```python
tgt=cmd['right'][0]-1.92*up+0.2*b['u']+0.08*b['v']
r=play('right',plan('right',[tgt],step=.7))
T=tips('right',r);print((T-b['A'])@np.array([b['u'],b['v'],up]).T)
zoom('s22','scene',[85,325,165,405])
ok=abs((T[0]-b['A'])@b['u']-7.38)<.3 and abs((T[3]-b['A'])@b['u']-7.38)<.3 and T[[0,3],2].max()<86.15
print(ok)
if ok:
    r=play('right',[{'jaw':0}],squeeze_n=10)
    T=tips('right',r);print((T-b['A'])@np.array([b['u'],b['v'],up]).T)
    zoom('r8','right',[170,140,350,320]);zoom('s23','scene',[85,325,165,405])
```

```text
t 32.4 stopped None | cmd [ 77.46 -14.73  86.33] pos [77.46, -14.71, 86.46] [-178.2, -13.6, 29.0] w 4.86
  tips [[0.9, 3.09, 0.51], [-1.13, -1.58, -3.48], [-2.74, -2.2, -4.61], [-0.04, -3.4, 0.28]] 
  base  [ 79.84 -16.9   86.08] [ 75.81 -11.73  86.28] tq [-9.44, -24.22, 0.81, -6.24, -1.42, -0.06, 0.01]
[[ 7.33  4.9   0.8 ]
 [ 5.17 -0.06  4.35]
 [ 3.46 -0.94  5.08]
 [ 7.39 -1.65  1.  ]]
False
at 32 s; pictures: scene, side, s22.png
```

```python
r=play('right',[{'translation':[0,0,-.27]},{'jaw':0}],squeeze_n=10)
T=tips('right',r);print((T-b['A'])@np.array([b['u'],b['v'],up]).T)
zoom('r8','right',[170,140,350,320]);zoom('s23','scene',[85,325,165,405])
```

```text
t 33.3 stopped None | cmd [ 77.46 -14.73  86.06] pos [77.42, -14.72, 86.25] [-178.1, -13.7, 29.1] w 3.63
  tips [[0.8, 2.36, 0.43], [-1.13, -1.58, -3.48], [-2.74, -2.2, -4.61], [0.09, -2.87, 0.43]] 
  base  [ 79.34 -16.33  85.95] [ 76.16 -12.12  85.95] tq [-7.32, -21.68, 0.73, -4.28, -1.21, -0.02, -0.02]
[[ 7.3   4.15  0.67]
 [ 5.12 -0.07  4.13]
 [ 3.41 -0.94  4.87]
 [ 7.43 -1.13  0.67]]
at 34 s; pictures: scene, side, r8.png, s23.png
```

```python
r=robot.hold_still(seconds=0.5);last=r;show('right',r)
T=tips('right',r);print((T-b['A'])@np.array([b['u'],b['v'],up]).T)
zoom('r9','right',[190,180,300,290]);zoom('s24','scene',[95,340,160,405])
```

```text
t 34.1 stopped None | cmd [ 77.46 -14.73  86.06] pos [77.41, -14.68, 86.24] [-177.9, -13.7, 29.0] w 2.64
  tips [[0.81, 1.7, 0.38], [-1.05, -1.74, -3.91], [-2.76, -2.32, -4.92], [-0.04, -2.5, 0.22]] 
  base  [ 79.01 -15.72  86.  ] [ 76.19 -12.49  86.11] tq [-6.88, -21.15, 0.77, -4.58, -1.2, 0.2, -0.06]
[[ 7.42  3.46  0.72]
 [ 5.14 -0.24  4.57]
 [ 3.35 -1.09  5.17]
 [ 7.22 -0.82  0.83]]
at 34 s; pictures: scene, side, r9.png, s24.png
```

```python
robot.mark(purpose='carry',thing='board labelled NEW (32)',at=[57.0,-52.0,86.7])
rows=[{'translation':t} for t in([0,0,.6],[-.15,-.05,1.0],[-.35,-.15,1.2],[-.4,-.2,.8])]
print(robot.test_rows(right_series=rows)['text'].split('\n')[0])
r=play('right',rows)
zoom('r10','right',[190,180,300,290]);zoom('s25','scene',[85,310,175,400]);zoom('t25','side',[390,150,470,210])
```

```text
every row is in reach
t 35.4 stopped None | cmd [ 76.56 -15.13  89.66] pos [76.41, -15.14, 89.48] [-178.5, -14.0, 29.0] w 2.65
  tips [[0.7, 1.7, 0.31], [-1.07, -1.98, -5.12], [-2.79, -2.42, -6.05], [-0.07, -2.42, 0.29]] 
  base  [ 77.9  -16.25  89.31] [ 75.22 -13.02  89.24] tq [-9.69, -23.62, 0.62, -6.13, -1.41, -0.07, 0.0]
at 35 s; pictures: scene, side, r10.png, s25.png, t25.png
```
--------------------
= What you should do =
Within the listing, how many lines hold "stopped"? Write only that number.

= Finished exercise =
4